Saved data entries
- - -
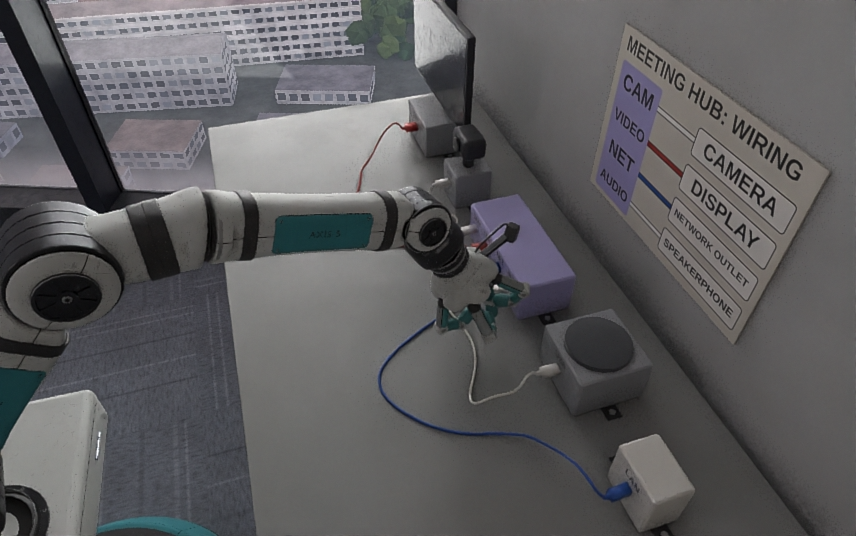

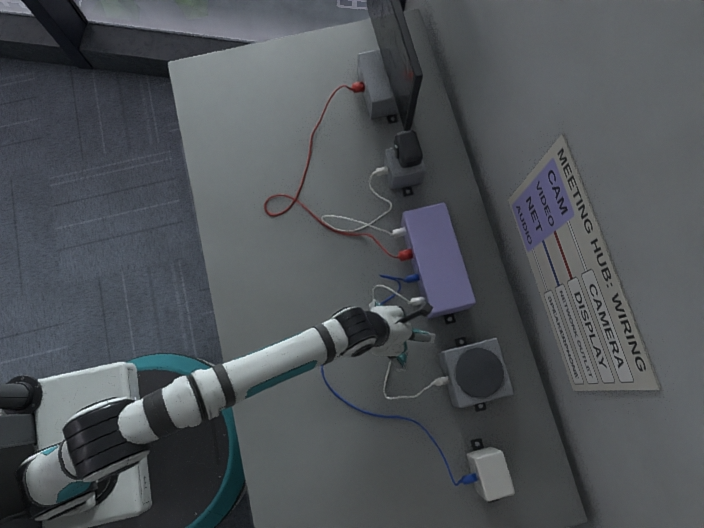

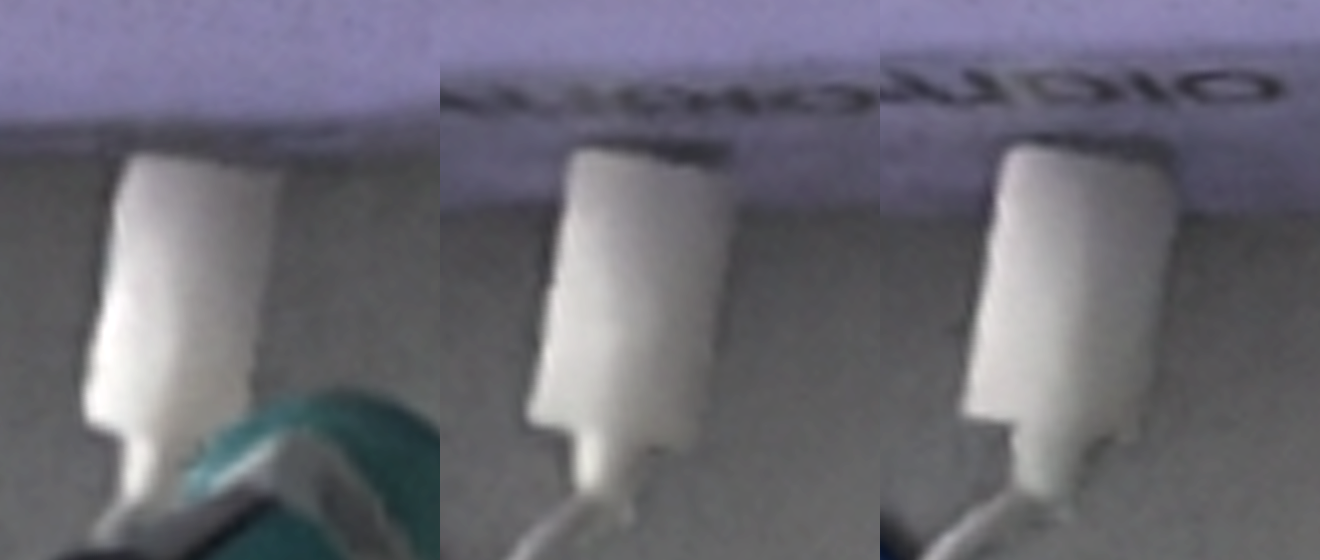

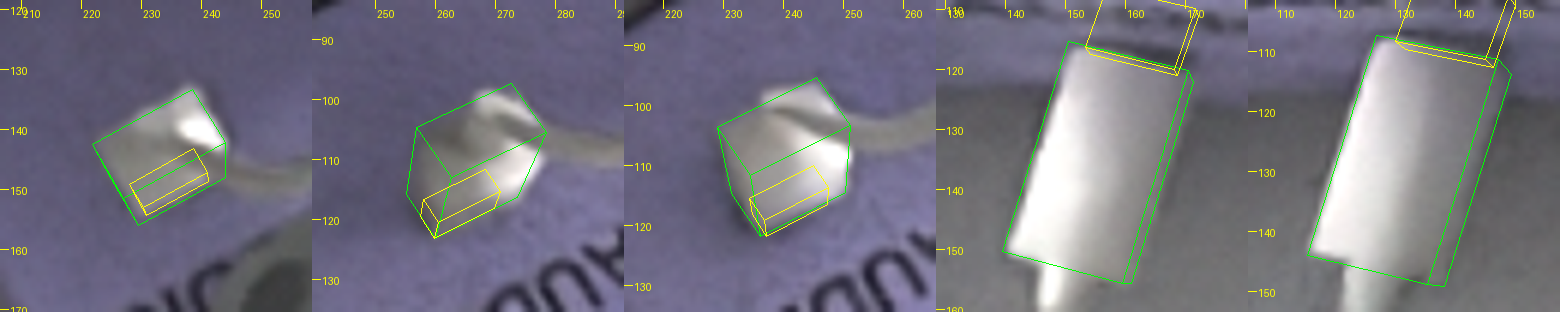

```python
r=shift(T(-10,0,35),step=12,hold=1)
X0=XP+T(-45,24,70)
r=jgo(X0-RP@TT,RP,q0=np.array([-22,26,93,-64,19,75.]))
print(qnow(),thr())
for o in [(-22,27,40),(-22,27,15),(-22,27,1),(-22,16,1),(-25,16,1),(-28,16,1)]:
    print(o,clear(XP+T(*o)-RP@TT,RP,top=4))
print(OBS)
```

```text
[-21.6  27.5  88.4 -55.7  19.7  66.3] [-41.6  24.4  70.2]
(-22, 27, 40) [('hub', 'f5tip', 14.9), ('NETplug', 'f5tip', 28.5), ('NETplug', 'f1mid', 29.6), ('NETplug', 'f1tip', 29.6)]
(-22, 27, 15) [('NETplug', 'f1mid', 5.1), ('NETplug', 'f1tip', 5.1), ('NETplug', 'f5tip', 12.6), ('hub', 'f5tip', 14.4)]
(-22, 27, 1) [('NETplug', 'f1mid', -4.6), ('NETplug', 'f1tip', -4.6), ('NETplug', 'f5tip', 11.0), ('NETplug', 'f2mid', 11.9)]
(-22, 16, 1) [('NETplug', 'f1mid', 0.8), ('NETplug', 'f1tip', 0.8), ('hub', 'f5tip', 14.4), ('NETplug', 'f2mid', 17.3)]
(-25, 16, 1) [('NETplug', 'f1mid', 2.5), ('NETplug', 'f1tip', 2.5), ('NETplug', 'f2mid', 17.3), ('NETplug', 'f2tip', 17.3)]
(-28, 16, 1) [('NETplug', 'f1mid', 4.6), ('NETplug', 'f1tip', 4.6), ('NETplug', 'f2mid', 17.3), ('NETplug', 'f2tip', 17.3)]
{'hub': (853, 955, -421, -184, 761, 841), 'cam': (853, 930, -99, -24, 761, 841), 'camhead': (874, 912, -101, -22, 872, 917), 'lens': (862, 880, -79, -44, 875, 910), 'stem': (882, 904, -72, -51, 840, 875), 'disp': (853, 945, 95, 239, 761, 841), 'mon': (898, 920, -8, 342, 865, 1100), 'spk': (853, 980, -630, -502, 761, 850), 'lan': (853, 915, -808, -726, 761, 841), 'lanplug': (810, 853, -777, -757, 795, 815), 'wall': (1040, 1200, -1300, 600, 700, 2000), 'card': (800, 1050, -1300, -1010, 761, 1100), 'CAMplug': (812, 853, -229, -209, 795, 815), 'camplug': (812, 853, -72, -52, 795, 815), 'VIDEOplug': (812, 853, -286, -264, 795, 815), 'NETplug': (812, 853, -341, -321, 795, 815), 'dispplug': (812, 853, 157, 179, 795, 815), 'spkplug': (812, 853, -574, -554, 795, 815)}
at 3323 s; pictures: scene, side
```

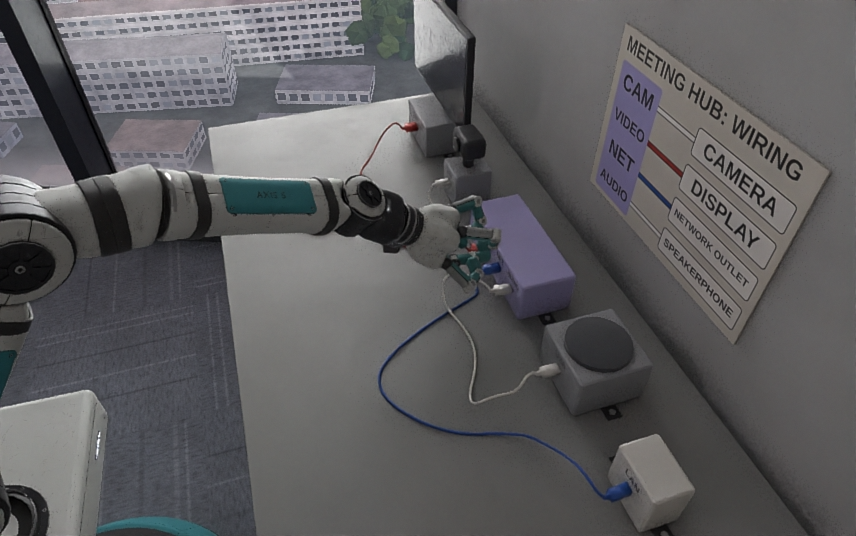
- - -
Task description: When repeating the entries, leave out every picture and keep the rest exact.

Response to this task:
```python
r=shift(T(-10,0,35),step=12,hold=1)
X0=XP+T(-45,24,70)
r=jgo(X0-RP@TT,RP,q0=np.array([-22,26,93,-64,19,75.]))
print(qnow(),thr())
for o in [(-22,27,40),(-22,27,15),(-22,27,1),(-22,16,1),(-25,16,1),(-28,16,1)]:
    print(o,clear(XP+T(*o)-RP@TT,RP,top=4))
print(OBS)
```

```text
[-21.6  27.5  88.4 -55.7  19.7  66.3] [-41.6  24.4  70.2]
(-22, 27, 40) [('hub', 'f5tip', 14.9), ('NETplug', 'f5tip', 28.5), ('NETplug', 'f1mid', 29.6), ('NETplug', 'f1tip', 29.6)]
(-22, 27, 15) [('NETplug', 'f1mid', 5.1), ('NETplug', 'f1tip', 5.1), ('NETplug', 'f5tip', 12.6), ('hub', 'f5tip', 14.4)]
(-22, 27, 1) [('NETplug', 'f1mid', -4.6), ('NETplug', 'f1tip', -4.6), ('NETplug', 'f5tip', 11.0), ('NETplug', 'f2mid', 11.9)]
(-22, 16, 1) [('NETplug', 'f1mid', 0.8), ('NETplug', 'f1tip', 0.8), ('hub', 'f5tip', 14.4), ('NETplug', 'f2mid', 17.3)]
(-25, 16, 1) [('NETplug', 'f1mid', 2.5), ('NETplug', 'f1tip', 2.5), ('NETplug', 'f2mid', 17.3), ('NETplug', 'f2tip', 17.3)]
(-28, 16, 1) [('NETplug', 'f1mid', 4.6), ('NETplug', 'f1tip', 4.6), ('NETplug', 'f2mid', 17.3), ('NETplug', 'f2tip', 17.3)]
{'hub': (853, 955, -421, -184, 761, 841), 'cam': (853, 930, -99, -24, 761, 841), 'camhead': (874, 912, -101, -22, 872, 917), 'lens': (862, 880, -79, -44, 875, 910), 'stem': (882, 904, -72, -51, 840, 875), 'disp': (853, 945, 95, 239, 761, 841), 'mon': (898, 920, -8, 342, 865, 1100), 'spk': (853, 980, -630, -502, 761, 850), 'lan': (853, 915, -808, -726, 761, 841), 'lanplug': (810, 853, -777, -757, 795, 815), 'wall': (1040, 1200, -1300, 600, 700, 2000), 'card': (800, 1050, -1300, -1010, 761, 1100), 'CAMplug': (812, 853, -229, -209, 795, 815), 'camplug': (812, 853, -72, -52, 795, 815), 'VIDEOplug': (812, 853, -286, -264, 795, 815), 'NETplug': (812, 853, -341, -321, 795, 815), 'dispplug': (812, 853, 157, 179, 795, 815), 'spkplug': (812, 853, -574, -554, 795, 815)}
at 3323 s; pictures: scene, side
```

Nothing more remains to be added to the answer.